I'm sure you can find some vocal activists who really do, but I doubt that there is general consensus (among those diagnosed with gender dysphoria) against third restroom use, especially those who are currently gender liminal for whatever reason.
 
Do you have a superior compromise? Mine at least lets transwomen use a bathroom that doesn't constitute a statement about what sex they are.

This is actually kind of fun. You keep finding new ways to phrase the same dismissal of the problem. So I get to keep finding new ways of rebutting your dismissal.

Here's our latest entry:

The whole point of being a transwoman is to make a statement about what sex they are.

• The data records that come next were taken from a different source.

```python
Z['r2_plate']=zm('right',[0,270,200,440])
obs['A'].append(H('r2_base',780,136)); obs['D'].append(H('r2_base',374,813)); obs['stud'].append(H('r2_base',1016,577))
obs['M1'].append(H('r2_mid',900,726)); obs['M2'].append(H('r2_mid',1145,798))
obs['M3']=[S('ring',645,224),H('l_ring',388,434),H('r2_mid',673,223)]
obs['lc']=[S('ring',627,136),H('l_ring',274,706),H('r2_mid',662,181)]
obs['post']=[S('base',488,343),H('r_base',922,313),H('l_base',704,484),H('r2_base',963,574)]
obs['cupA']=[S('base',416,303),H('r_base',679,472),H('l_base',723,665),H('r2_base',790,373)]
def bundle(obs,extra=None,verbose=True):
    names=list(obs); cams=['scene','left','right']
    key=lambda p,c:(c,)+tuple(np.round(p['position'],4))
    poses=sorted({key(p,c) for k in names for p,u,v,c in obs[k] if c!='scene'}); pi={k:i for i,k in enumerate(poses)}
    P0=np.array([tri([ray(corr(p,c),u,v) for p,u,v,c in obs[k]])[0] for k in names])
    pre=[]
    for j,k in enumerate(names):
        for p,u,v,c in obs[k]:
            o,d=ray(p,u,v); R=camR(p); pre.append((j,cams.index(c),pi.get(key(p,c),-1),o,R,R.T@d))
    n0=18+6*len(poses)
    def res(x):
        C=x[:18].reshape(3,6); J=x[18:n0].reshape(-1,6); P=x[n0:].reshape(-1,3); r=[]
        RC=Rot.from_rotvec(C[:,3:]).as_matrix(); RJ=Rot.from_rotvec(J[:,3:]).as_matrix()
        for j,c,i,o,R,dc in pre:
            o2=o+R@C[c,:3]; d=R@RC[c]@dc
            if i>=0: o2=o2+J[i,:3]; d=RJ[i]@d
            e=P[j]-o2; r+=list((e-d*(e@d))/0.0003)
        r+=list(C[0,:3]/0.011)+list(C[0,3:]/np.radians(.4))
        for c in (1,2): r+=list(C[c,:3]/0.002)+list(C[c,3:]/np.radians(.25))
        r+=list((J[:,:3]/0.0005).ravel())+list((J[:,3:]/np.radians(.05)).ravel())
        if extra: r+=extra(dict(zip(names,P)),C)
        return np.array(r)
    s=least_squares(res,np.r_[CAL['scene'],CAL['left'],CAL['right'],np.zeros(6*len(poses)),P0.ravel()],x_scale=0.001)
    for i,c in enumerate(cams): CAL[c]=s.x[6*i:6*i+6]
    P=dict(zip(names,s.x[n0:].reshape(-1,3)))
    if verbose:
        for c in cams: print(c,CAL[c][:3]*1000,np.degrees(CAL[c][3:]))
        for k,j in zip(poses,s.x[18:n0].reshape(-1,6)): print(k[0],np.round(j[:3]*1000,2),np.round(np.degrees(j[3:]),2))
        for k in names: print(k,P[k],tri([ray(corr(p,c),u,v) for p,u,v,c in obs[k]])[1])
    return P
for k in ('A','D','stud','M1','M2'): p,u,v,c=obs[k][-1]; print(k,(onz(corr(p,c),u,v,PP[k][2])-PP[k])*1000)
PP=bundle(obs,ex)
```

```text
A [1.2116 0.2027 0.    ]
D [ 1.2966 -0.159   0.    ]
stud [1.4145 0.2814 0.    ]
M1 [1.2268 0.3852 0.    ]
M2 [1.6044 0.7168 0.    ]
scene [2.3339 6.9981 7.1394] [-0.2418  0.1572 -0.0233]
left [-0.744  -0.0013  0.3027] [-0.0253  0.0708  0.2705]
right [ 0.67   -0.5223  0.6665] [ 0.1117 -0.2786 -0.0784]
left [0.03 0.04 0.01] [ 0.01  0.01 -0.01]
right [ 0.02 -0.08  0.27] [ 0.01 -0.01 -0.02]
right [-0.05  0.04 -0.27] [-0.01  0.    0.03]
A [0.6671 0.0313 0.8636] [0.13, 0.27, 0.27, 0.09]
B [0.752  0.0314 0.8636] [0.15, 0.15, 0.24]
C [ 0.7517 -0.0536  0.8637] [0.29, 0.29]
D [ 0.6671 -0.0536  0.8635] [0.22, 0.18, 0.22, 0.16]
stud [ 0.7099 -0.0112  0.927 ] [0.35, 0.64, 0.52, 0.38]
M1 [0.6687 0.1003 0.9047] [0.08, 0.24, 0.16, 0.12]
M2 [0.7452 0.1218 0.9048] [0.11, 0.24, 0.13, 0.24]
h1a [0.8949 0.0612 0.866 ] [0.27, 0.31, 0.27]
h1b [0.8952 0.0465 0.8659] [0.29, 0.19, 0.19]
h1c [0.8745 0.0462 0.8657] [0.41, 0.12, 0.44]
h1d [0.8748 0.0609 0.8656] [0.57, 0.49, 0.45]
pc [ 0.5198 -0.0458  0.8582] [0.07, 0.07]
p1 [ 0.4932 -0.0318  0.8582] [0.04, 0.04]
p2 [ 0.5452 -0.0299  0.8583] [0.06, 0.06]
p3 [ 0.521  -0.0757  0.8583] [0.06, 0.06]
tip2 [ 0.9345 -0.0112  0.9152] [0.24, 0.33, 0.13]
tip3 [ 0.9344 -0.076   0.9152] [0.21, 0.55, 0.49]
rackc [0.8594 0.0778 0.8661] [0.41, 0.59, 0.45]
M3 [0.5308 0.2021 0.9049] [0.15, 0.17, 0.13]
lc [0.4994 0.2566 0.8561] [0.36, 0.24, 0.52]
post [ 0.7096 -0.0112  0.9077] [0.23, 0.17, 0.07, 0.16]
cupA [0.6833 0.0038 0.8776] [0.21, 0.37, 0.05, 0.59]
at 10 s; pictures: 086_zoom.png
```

You're not compromising on this point, you're just ignoring it.
 
People who are only partway into transition may not yet pass as the opposite sex, and are thus faced with an unpleasant choice when told to self-segregate into the socially appropriate bathroom. After reading James Shupe's story (linked somewhere upthread) it seems this problem may go beyond those who are just starting out with HRT. If you don't look like either a man or a woman, and you're likely to look and/or feel out of place in either multi-person restroom, the family/handicapped third room is an excellent way to find relief without having to negotiate through social awkwardness.

Okay, fair enough. I actually agree with this. You're doing a much better job of defending TM's solution than TM is.